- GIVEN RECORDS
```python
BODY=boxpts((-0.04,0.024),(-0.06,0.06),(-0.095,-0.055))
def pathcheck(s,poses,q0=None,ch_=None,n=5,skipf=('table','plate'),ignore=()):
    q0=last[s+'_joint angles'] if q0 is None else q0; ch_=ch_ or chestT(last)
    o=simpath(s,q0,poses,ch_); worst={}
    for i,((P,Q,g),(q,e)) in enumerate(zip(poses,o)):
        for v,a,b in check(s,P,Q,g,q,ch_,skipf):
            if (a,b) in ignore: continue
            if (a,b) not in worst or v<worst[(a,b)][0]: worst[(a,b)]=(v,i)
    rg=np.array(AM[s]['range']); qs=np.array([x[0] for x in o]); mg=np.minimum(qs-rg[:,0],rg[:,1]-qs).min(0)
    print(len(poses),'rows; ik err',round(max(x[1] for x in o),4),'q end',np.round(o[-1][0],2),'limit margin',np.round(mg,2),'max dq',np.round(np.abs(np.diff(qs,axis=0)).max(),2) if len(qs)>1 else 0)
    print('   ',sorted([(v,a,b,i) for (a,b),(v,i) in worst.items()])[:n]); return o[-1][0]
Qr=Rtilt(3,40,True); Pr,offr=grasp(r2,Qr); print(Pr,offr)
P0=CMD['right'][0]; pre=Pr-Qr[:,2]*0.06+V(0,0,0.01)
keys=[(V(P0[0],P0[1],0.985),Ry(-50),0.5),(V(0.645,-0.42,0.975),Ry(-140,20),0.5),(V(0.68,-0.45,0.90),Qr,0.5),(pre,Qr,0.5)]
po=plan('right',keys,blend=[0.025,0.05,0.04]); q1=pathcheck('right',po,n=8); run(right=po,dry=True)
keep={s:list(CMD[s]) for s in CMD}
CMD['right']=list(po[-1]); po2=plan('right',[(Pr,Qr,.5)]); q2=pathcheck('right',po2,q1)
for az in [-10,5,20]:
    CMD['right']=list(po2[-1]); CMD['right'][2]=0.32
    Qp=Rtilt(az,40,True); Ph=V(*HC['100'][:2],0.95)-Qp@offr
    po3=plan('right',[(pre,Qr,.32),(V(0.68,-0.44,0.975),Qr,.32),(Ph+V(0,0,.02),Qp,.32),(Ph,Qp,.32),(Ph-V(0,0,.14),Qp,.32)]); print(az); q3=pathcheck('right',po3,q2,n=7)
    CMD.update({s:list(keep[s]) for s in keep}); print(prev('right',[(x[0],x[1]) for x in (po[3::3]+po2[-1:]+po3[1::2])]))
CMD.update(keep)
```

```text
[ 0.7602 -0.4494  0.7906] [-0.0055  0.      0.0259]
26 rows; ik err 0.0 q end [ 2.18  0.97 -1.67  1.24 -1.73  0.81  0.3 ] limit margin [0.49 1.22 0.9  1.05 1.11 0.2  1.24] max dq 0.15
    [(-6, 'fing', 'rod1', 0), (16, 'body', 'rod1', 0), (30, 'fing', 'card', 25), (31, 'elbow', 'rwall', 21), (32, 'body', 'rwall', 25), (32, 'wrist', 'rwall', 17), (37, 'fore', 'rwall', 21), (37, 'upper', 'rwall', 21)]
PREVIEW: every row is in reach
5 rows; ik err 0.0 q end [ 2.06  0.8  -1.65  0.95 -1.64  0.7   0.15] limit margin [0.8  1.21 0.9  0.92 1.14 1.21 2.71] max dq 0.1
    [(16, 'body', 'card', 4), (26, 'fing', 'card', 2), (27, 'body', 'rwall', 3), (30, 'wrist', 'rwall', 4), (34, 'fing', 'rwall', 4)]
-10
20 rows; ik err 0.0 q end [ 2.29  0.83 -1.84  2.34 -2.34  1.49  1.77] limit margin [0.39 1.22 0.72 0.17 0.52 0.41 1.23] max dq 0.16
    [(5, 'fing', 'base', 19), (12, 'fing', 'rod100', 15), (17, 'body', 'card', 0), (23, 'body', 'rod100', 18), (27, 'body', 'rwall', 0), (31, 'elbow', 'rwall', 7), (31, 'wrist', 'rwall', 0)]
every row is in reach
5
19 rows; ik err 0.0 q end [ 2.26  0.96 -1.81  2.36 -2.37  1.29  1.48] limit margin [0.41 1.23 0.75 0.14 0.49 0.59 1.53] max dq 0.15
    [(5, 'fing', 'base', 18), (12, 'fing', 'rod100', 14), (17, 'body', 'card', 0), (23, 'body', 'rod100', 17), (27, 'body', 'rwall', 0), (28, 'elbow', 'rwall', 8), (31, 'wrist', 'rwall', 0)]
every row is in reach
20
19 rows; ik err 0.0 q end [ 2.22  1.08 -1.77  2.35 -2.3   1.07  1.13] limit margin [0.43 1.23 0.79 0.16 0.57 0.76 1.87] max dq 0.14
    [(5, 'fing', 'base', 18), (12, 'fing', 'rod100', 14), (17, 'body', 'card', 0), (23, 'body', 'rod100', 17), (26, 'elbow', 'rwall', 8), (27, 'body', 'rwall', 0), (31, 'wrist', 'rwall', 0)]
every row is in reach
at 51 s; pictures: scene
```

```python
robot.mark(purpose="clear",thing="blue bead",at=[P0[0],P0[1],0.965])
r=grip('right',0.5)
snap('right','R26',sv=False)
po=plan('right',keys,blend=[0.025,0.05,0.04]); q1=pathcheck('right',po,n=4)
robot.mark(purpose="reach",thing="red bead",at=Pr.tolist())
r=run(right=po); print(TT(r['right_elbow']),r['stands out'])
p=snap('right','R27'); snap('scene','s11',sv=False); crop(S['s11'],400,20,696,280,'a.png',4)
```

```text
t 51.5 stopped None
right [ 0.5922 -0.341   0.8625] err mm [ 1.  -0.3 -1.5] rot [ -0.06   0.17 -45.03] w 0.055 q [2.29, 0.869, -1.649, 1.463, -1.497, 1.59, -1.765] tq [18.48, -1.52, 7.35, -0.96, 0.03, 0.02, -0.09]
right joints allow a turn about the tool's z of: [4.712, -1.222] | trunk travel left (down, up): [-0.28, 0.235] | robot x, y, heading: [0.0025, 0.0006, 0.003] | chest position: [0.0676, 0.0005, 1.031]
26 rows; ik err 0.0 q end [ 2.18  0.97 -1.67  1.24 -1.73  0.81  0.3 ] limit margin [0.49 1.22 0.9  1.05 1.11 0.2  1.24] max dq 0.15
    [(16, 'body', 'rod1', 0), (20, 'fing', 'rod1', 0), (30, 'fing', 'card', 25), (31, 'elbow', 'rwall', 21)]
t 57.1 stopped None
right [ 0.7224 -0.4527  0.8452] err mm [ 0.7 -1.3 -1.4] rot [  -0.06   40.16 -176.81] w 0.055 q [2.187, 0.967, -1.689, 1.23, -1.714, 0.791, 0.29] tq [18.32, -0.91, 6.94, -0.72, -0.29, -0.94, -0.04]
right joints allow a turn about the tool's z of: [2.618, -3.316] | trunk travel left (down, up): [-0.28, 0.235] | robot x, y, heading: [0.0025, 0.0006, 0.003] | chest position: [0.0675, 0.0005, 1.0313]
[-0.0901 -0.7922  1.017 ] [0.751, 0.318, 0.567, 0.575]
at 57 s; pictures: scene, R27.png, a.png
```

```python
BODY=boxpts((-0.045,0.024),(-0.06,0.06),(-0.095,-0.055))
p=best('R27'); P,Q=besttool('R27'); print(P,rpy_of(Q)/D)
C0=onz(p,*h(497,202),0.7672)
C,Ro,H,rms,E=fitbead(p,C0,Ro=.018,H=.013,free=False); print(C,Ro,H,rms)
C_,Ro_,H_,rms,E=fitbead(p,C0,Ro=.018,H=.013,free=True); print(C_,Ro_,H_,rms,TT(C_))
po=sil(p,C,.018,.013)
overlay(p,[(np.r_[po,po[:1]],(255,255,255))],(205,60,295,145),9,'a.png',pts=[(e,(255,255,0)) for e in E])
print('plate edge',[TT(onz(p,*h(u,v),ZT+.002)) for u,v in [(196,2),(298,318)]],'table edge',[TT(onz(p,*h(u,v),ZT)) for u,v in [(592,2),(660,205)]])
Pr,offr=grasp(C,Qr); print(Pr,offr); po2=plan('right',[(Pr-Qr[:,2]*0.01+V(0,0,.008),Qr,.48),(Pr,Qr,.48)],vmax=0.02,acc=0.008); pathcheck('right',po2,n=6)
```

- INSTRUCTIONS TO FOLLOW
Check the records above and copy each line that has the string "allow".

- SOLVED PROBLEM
right joints allow a turn about the tool's z of: [4.712, -1.222] | trunk travel left (down, up): [-0.28, 0.235] | robot x, y, heading: [0.0025, 0.0006, 0.003] | chest position: [0.0676, 0.0005, 1.031]
right joints allow a turn about the tool's z of: [2.618, -3.316] | trunk travel left (down, up): [-0.28, 0.235] | robot x, y, heading: [0.0025, 0.0006, 0.003] | chest position: [0.0675, 0.0005, 1.0313]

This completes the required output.